As I turn off CNN I realize I miscounted. There are actually seven of us; I just don’t like to think about Chrissy. No one does. Even mentioning her name can mess with your head because she’s a traitor. So I take a minute, even though I only have three hours to get to group, and I take a deep breath and try to get my focus back.

Adrienne’s going to be a mess. Camp Red Lake was where it happened to her, but she bought the place later and turned it into a retreat for victims of violence, mostly survivors of school shootings and kids who got away from their kidnappers. This hits her where she lives. At least it’ll give us something new to talk about besides whatever old business we’re still arguing over today.

When I can’t put it off any longer, I get ready to head out.
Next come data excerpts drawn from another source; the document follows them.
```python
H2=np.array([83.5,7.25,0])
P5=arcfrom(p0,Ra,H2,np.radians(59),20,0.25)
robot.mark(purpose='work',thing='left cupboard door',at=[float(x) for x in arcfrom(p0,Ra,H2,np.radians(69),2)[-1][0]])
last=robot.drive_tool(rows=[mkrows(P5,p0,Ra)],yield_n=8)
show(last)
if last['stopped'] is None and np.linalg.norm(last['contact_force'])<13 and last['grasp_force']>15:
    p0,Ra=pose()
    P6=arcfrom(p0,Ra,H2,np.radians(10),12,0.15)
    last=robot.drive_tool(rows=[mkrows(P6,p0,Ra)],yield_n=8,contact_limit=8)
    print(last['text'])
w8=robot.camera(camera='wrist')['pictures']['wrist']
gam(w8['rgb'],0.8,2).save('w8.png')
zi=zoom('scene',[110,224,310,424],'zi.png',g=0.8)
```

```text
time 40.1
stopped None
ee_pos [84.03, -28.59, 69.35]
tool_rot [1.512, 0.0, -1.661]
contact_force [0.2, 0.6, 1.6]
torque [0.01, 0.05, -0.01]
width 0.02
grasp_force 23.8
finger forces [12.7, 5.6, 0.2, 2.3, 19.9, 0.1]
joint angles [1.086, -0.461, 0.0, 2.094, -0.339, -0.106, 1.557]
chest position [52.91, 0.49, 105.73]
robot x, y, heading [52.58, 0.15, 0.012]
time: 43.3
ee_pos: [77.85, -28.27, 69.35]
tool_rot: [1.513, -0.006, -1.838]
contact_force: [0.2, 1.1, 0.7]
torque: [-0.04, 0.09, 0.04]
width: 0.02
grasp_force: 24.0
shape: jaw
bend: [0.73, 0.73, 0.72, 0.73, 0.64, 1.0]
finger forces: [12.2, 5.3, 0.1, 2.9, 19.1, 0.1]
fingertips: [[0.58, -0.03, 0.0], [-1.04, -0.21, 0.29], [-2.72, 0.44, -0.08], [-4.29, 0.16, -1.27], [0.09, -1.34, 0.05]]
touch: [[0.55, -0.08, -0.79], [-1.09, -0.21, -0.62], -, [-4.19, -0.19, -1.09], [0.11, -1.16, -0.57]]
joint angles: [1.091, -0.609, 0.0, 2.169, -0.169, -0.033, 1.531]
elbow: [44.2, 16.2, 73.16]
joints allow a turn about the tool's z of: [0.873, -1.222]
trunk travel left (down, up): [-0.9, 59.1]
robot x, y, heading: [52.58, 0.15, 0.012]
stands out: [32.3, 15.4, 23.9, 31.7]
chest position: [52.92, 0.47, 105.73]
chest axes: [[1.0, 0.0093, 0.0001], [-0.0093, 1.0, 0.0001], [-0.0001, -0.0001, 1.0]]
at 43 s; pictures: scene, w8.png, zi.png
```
Group is the only time I leave this apartment except to go to the mailbox place across the street once a week, to check my escape routes once a month, and my biweekly trips to the corner store for supplies. I don’t like risk. My hair is short because long hair can get grabbed. I wear running shoes in case I have to move. I don’t wear loose clothing.

I inventory my pockets: keys, money, phone, weapons. I stopped carrying a firearm on public transport after an incident a couple of years back, but I have pepper spray, a box cutter in my right front pocket, and a razor blade taped to my left ankle. I don’t wear headphones, I don’t wear sunglasses, I make sure my jacket is tight so there’s nothing to snag, and then I say good-bye to my plant, take a deep breath, step out of my apartment, and face a world that wants me dead.